First rule for people who signup: Don’t be a dick. The first version of redditgifts did very little. The first secret santa, where you could gifts to strangers was in 2009 - 4380 participants in 52 countries. It was awesome for him, but super scary for many reasons.


Was awesome but super scary.


Needed to build:



you sign up
 likes / dislikes
matching process – pull names out of a hat
you friendly stalk the person you have
you tell us what you got and how much you spent
if you get a gift – you post pictures
Reminders// etc.

Beyond the tech challenge, wondered if people would abuse it and send garbage? it was scary and Exciting. The First gift: a copy of half life 2. Next gift: Package required surgery – they packed a set of gifts, based on research of that stranger, and stuffed them in a stuffed shark. “We put your present in the shark you are going to have to do surgery to get your gifts out”. The person who received it brought it full circle: and took photos as if it were real surgery. Other gifrst includes $1500 in cash. Hand paintings. Amazing – got fame.


[He showed many great photos of gifts and the responses from the recipients. I'll try to dig some up later online if I can]


 


They wondered Was it just Christmas?

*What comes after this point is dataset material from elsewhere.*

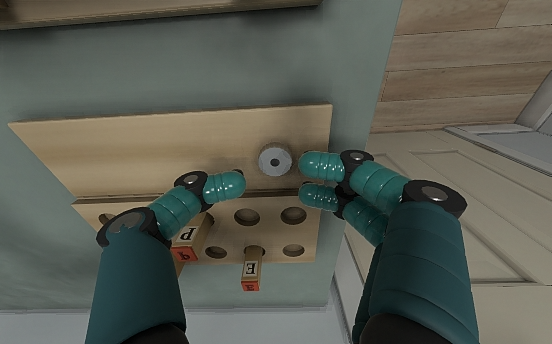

They tried another day. Named: Arbitrary day.


2010 – signups quadrupled. Crazy portraits (found their picture and painted them a portrait).  2011 – Jimmy Fallon.  $1million to strangers


Someone sent a case of live crabs to eat and the reciever posted as a joke “I got crabs from an internet stranger.”


They did another version for U.S. troops and another that worked one-way (not reciprocated).

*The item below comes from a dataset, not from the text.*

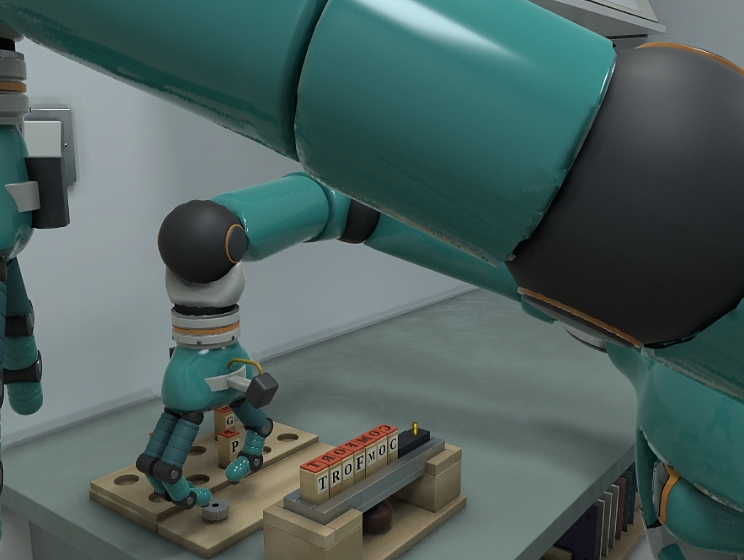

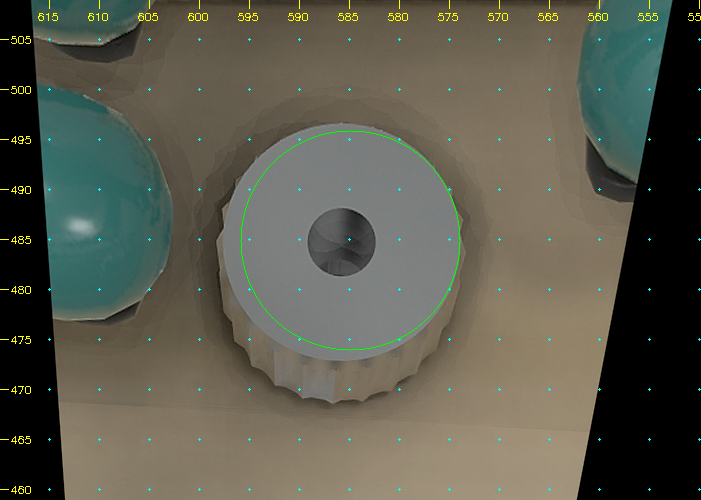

2012 – even bigger – $2 million, 127 countries


WHY? Is it working? Why does it grow? He saw a recent TED talk about using money for happiness, it can help but you have to spend it on strangers. That’s basically what redditgift is to him, this idea improved and amplified by the web.

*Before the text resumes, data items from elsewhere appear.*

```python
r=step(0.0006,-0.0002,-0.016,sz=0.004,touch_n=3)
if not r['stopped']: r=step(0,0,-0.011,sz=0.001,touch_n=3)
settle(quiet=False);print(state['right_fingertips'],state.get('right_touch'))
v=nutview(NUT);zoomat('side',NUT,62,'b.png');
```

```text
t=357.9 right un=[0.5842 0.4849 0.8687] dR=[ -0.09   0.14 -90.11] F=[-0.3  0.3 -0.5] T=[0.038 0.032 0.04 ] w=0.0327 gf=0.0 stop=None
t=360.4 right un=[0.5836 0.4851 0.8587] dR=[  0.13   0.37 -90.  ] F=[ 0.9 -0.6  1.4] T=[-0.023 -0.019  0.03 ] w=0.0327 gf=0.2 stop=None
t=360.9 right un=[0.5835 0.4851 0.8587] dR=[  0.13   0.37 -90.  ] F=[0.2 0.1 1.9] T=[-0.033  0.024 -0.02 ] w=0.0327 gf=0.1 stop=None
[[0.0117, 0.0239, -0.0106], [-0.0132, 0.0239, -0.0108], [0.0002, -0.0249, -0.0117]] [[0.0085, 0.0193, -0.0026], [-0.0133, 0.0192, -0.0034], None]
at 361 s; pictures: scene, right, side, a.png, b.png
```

Jon Satrom, Glich Artist, jonsatrom.com

“I’ve got 99 problems but a glitch ain’t one”.  Weird meme: people biting their computers.


Glitches break us out of the context of consumer. What’s wrong? Is my tv? my web connection? We pay attention and the illusion is broken. Systems are unstable and messy if you pay attention, just like we are.


Glitch safari: looking for glitches in different mediums and places.


Referring to updating software: “My art sometimes breaks when things get fixed.


His work is often called Brikolage, working with curating found objects. He looks at something like Word, the Microsoft application, is a collection of sounds, scripts, icons and code, and to him all of this is fair game. [And showed video of one of his works based on Word].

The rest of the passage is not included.